Josiah ("Isaiah") Stowell had asked and paid Joseph Smith to find, on Stowell's land, where there might be a cache of old coins and precious metals, Spanish treasure, buried. Smith's claims of the spot led to Stowell's men digging and digging, but finding nothing.  Concerned that Joseph Smith might be taking financial advantage of their father, Josiah's two sons filed charged against Joseph Smith for being a "glasslooker.”  That had been specifically made illegal by the New York Assembly in the preceding decade.

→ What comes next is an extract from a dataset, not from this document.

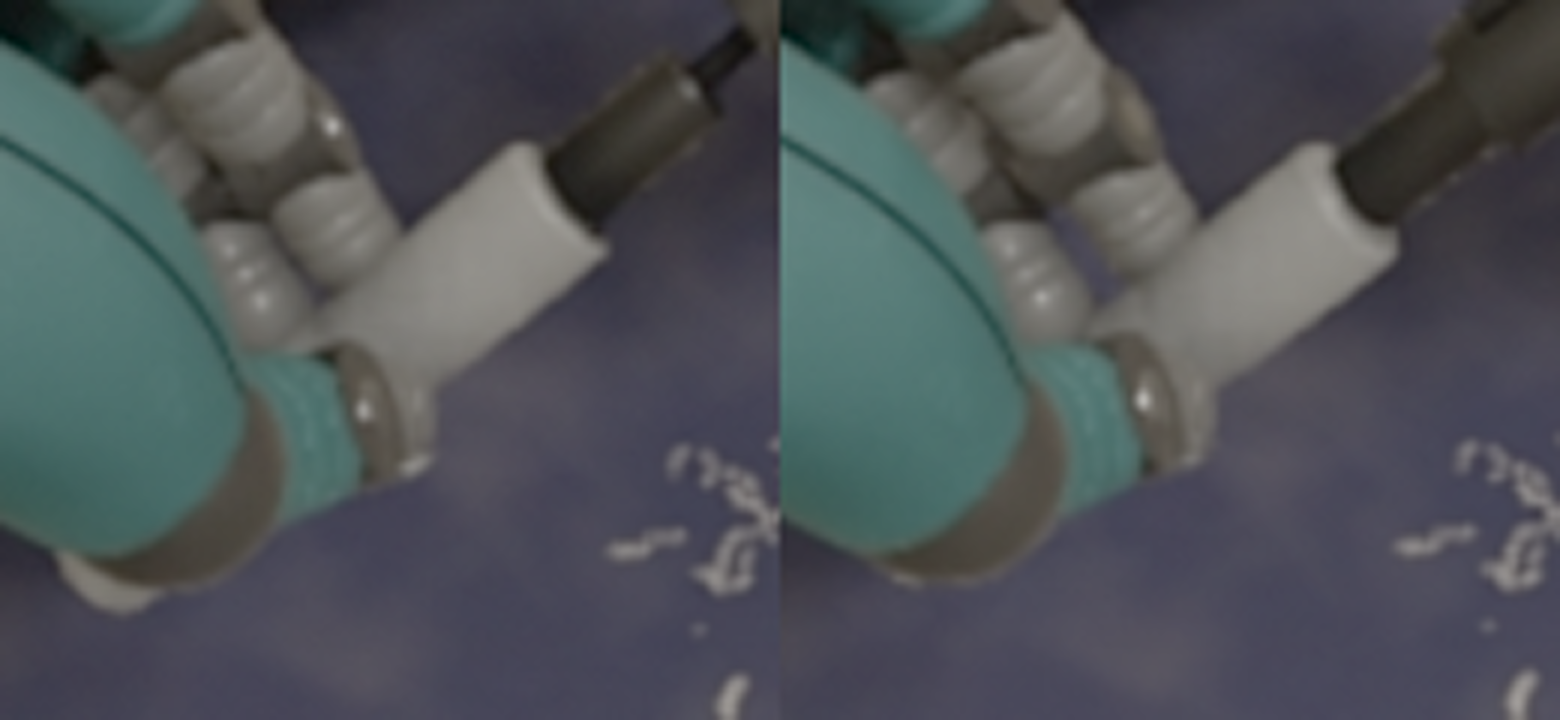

Also found among the court records which included Judge Neely's bill was constable Philip DeZeng's bill for services to Chenango County:
Serving warrant on Joseph Smith of [Chenango Co.?]
Subpoening 12 witnesses [and] travel
attendance with Prisoner two days [and] 1 night
Notifying two justices
10 miles travel with mittimus to take him

The 1971 found billings were acknowledged and discussed in https://scholarsarchive.byu.edu/cgi/viewcontent.cgi?article=1504&context=byusq

These invoices of Judge Neely and Constable DeZeng, and especially in light of the use of the term "The Glass looker" in Judge Neely's bill, corroborate Isaac Hale's 1834 affidavit and Dr Purple's 1877 statement.  They are by Nibley's pronouncement ten years before found, a "devastating blow", the "most damning evidence in existence against Joseph Smith."

      The use of magical stones by Mormons did not end with Joseph Smith. See page 255 of D Michael Quinn's "Early Mormonism and the Magic World View (Salt Lake City UT, Signature Books, 1998) which refers to a November 19, 1986 written statement by James Wirthlin McConkie II that reads:

"When I was twelve years old [in 1958], my grandfather, who had been a  mission president in the 1940s, gave me a small stone.  He was a Latter-day Saint who frequently had visions and dreams.  Grandfather said that he found this stone while he was pondering the significance of the Prophet Joseph's seer stone.  Grandfather held this stone in his right hand as he spoke in Church meetings, and rubbed the stone between his right thumb and index finger. He said that when he rubbed this stone it gave him the spirit of inspiration to speak.  Grandfather said he carried it in his pocket all the time, and used it whenever he spoke in Church.  He told me to carry it with me, and that it would give me inspiration as I spoke."


Questions:

7a-Why would the stones Joseph Smith used for glass-looking for hire be used to translate the gold plates into the Book of Mormon, rather than the Urim and Thummim?

7b-Why would God choose a treasure seeker rather than someone without such a flagrant blemish when it comes to reliability and honesty to be the vehicle of the Restoration?

7b-Why has there needed to be any corrections to the Book of Mormon in subsequent editions since the sentence above the stone would not disappear and be replaced with the next sentence until the scribe read the English back to Joseph correctly?

7d-Why has the church kept the stone hidden all these years, and pushed the "studious" method depictions?